Frequently Asked Questions
What is a 30-60-90 triangle?
A 30-60-90 triangle is a special right triangle with interior angles of 30°, 60°, and 90°. Its side lengths always follow the fixed ratio 1 : √3 : 2.
What is the side ratio for a 30-60-90 triangle?
If the short leg is x, then the long leg is x√3 and the hypotenuse is 2x. That ratio is what makes this triangle easy to solve from any one side.
What is a 45-45-90 triangle?
A 45-45-90 triangle is a special right triangle with two 45-degree angles and one 90-degree angle. The two legs are equal in length, and the hypotenuse is always the leg length multiplied by the square root of 2 (approximately 1.414).
How do I find the hypotenuse of a right triangle?
Use the Pythagorean theorem: hypotenuse = square root of (a squared + b squared), where a and b are the two legs.

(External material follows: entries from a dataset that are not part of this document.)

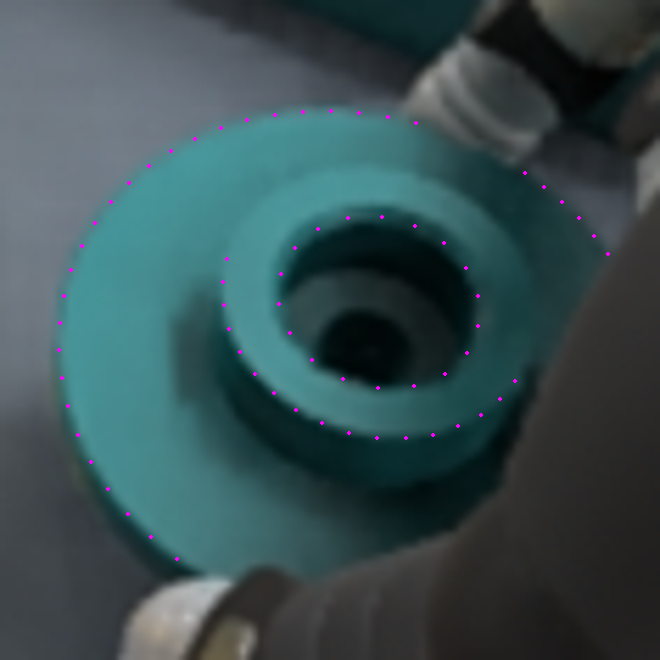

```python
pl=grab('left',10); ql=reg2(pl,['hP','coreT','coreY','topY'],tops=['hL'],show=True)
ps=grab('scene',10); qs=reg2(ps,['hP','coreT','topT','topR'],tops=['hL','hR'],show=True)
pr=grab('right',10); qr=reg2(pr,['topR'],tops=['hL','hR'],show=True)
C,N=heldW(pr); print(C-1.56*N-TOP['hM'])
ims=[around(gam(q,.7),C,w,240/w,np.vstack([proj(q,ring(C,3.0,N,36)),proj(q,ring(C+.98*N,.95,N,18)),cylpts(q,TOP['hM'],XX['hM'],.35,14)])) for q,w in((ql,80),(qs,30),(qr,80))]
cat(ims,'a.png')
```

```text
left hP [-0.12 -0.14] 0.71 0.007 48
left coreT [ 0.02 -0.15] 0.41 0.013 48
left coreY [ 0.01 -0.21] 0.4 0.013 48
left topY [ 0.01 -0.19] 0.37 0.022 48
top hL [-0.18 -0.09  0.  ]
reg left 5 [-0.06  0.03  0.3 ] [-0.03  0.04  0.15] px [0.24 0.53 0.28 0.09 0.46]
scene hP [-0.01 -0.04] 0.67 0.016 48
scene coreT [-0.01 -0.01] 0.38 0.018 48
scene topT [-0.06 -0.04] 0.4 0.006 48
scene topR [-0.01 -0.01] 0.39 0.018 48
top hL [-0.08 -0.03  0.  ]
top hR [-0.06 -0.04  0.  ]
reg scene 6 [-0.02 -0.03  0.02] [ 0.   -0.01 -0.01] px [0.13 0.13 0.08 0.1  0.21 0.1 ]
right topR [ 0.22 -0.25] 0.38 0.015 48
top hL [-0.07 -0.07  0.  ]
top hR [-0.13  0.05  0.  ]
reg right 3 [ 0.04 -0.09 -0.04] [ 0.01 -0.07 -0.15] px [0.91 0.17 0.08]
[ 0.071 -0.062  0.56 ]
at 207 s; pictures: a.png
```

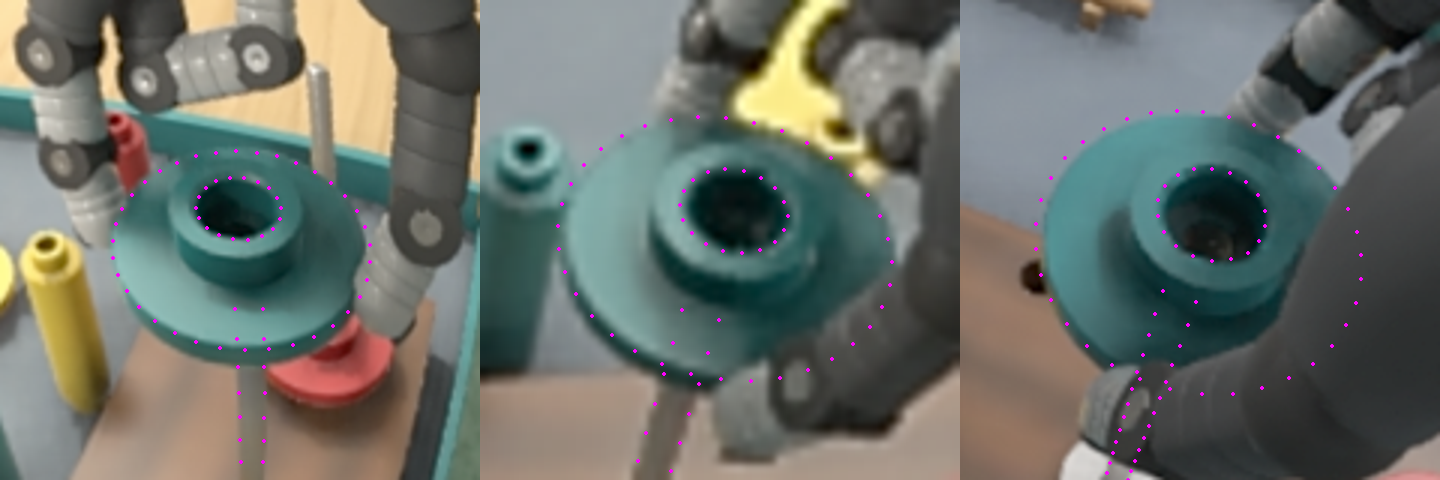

For a 45-45-90 triangle with legs of length 5, the hypotenuse is 5 times the square root of 2, or approximately 7.07.
What is the difference between a 45-45-90 and a 30-60-90 triangle?
A 45-45-90 triangle has two equal legs with hypotenuse = leg times sqrt(2). A 30-60-90 triangle has sides in the ratio 1 : sqrt(3) : 2, where the shortest side is opposite the 30-degree angle. Both are special right triangles with fixed side ratios.
How do I calculate the area of a triangle?
The basic formula is area = (1/2) times base times height. For a right triangle, the two legs serve as base and height. For a 45-45-90 triangle with legs of length a, the area is (1/2) times a squared.